This article is reprinted with permission from InfoComm International and originally appeared here.

This is the eighth in an ongoing series of organizational project management articles by InfoComm University senior instructor Brad Malone. To read the seventh installment, “Creating Common Sense, Communicating Assumptions and Risks,” click here.

In the 1950s, the U.S. Department of Defense came up with a common-sense project management concept that AV companies should use today. Back then, according to the Journal of Defense Software Engineering, the Navy began using something called the Program Evaluation and Review Technique (PERT) in support of the Polaris missile program. Though it was codified in later years and is currently used primarily as an estimating technique, PERT is considered the starting point for the work breakdown structure philosophy.

The work breakdown structure (WBS) is a deliverable-oriented grouping of project components that helps organize and define a project’s total scope of work. Effectively, the WBS describes a project’s product or service through a “what-goes-into-what” process. It also relates each of the deliverable work ‘components to one another and to the total product or service as a whole.

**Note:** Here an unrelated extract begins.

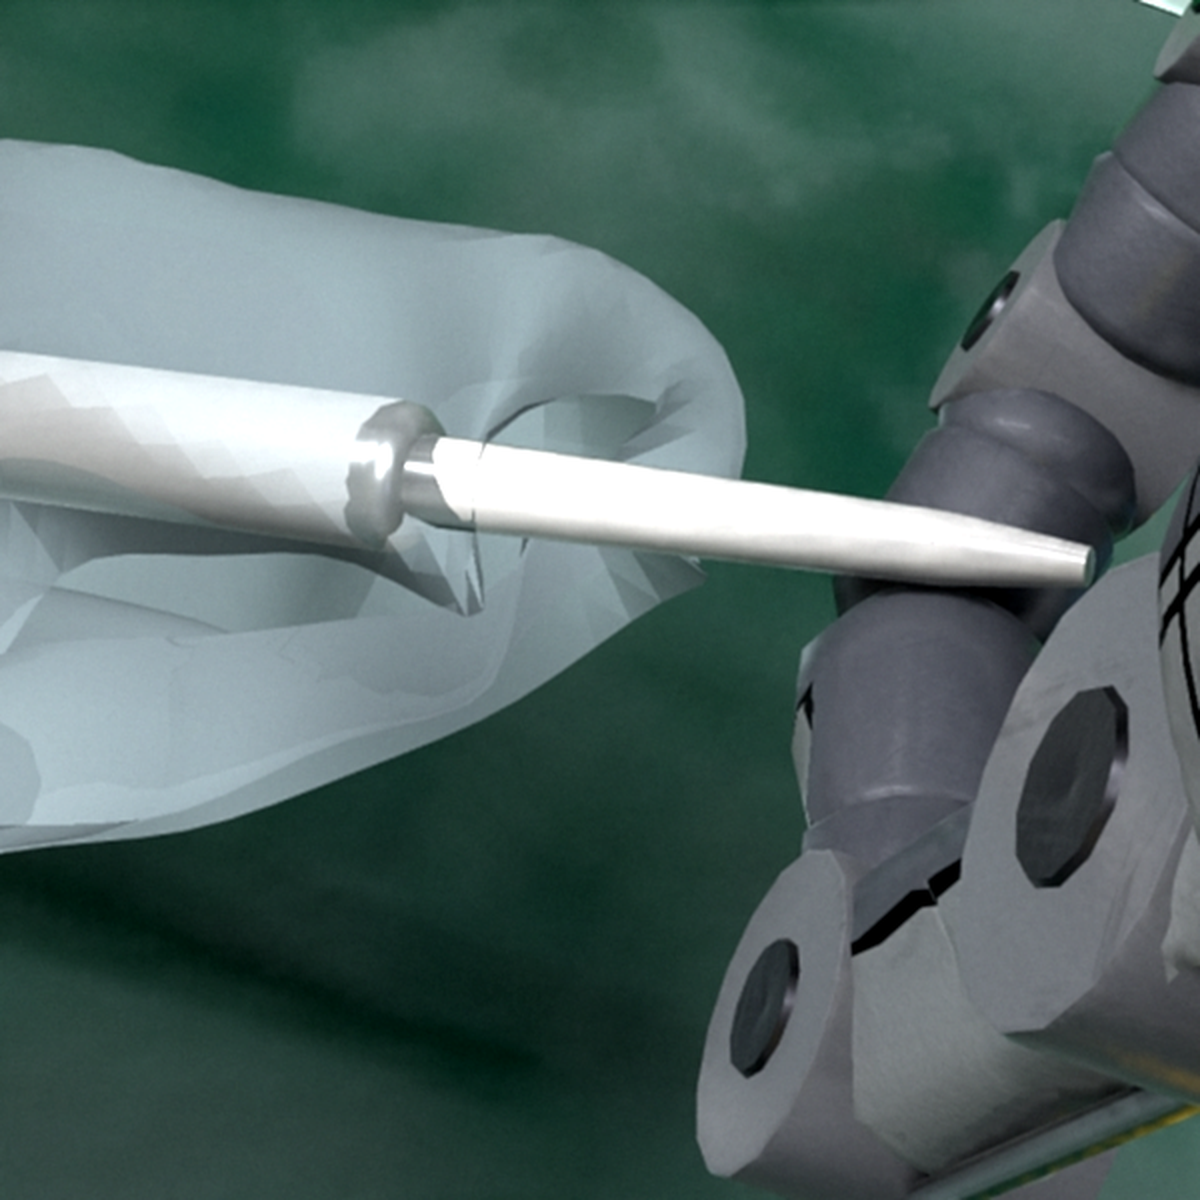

This interrelationship between components facilitates the definition of the project’s scope and begins to reveal potential complexities. As when AV companies detail a project’s assumptions and risks (see the previous article in our project management series), the WBS helps create “common sense” among stakeholders (client, sales, project managers, technicians, vendors, general contractors, etc.). And once developed, a WBS can be used as a template for similar projects, with the benefit of developing a common language and thought structure.

The Roots of the Project

In the beginning, a WBS does not address the project’s who’s, when’s, how’s, or how many’s. These are addressed later, as the project moves through the planning processes. The WBS is a noun-based thought process, not a verb or activity-based schedule, although it will ultimately help the AV team formulate a schedule of activities and the associated effort required to fulfill each deliverable.

As a project-management document, a well composed WBS is essential because it serves as a foundation for initiating and planning the project. It’s best to think of the WBS as the roots of a tree, where the tree is your project. For a tree to bear fruit, its roots must be deep, wide and exhaustive. And just as roots become finer as they descend into soil, the WBS should define the project’s deliverables and list supporting documentation in greater detail as it goes on to addresses the subcomponents of every deliverable.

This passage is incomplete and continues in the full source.